Researchers have discovered living microbes inside a sealed crack within 2-billion-year-old rock. This rock was sourced from the Bushveld Igneous Complex in South Africa, a region known for its abundant mineral resources. This finding marks the oldest known presence of living microbes within ancient rock. The research team enhanced their methodology by utilizing three imaging techniques—infrared spectroscopy, electron microscopy, and fluorescent microscopy—to verify that these microbes originated from the rock sample itself and were not introduced through contamination during the extraction and examination process. Studying these microbes could provide insights into the early evolution of life on Earth, as well as inform the search for life on other planets, especially in similarly aged rock samples returned from Mars.

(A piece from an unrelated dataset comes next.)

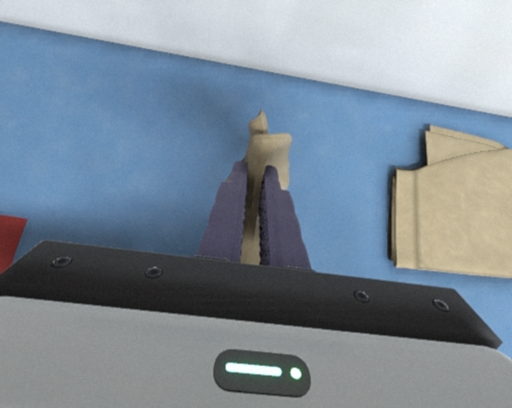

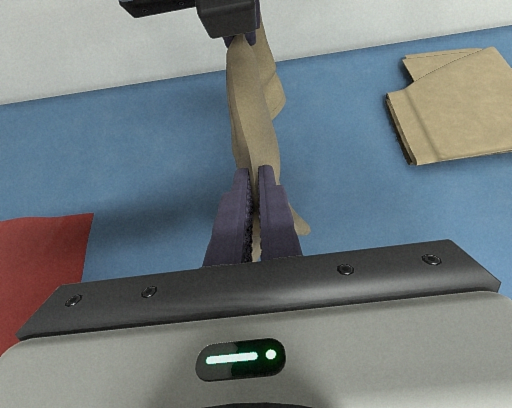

Buried deep within the Earth, there exist ancient yet living colonies of microbes that have adapted to thrive in rocks located far below the surface, surviving for thousands and even millions of years. These remarkable microorganisms seem to exist at a slow pace, showing minimal evolution across vast geological timescales, thus allowing us a glimpse into the distant past. Recently, scientists have found active microbes within a rock sample believed to be 2 billion years old.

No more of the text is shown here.